When I was in grad school and about to become a college teacher, an older more experienced teacher gave me some very potent words of wisdom. "Shane," she said, "never teach a story or a poem that you really love. Your students will just shit all over it." Now, it's pretty obvious that this is a figurative expression, as I'm sure most students have toilet paper at home, but it's also pretty true.
Since I've been teaching for 4 1/2 years, Tim O'Brien's The Things They Carried has been "boring and redundant," Ralph Ellison's The Invisible Man has been "stupid," and some of my favorite poetry has been described as a waste of time. I still teach it, though--all of it--because I think those stories and poems are important, even if 18-22 year-olds think it's dumb or boring to read about actual human suffering.
This morning I taught "The Ones Who Walk Away from Omelas" by Ursula Le Guin. In short, it's a story that is set in a town where everyone is happy and no one suffers ever. They have no need for a lot of the laws and social structures that we are all familiar with because they are all so happy.
However, this happiness is all predicated on an undisclosed arrangement the town has made with someone or something. The only way the town can remain joyful and painless is for one child, a scapegoat, to be held in captivity and treated poorly. He/ she is malnourished and psychologically abused in the basement of a building in town. The happiness of the majority depends on the suffering of this one, poor child.
When the people of the town reach a certain age, they are taken to the child so they can see the reason/ vehicle for their happiness. Then the people of Omelas have to decide whether to stay, knowing their happiness comes at the expense of another's misery, or go, knowing that to leave is to live a normal life filled with uncertainty and suffering.
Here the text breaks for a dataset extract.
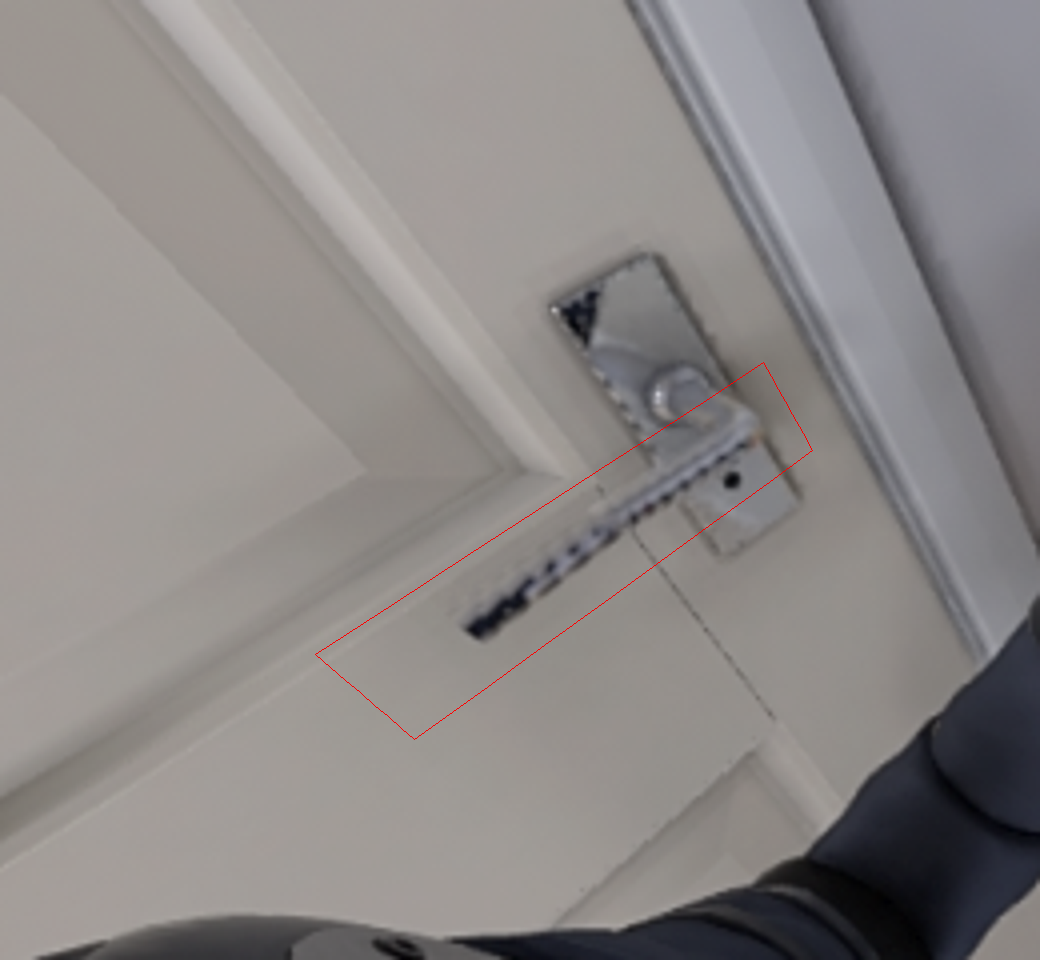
The story is obviously a parable/ allegory for injustices in contemporary society. It speaks directly to how we are able to live our lives knowing that there are people who suffer. In a capitalist society, one may argue, we must have a lower class in order for there to be an upper class. We are so willing to actively ignore injustice in order to live comfortable lives. I'm guilty. You're guilty. We all are on some level. We don't like to think of the kid in the basement, or the tent city in the poor part of town, or the gangs that roam the streets--banded together for a sense community because their other community rejected them.
But the students in that class didn't shit on that story. They responded pretty well to it, and they picked up on the themes pretty quickly, and we had a nice conversation. But yesterday, in another class, a student confessed to me that she didn't know what topic to address in her op-ed.
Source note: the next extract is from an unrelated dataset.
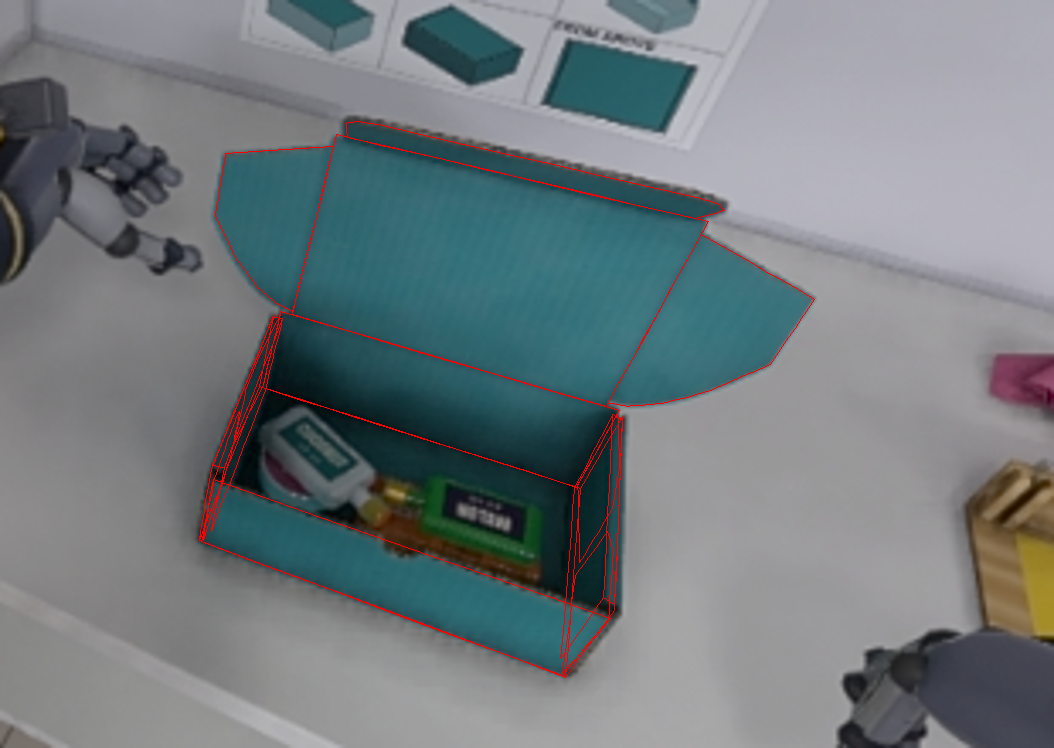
For the assignment, I asked students to consider the issue about which they could not remain silent--the thing that makes them angry or sad or distraught or whatever. This student admitted to me that there is not a thing that makes her sad for another person because those injustices don't effect her. She knows they exist, but they don't impact her personally, so there is not emotional reaction.
And I realized that for maybe the first time in my life, I had met a citizen of Omelas. In every way, she said to me, "I am aware of the pain and suffering in the world, but it doesn't bother me because I am not in pain and I am not suffering." She has been shown the abused and neglected child in the basement beneath the streets of Omelas, and still she chooses to stay.
I wonder, though, if she's very different from the rest of us. Is it that she's just the honest one? Don't we all have a cause? Don't we all want more for the people we share the planet with, or at least for the planet itself?
I don't know, man. I'm not asking for anyone to fix anything by themselves. I just want somebody to feel something. I think we're in real trouble if empathy is something that is foreign to us.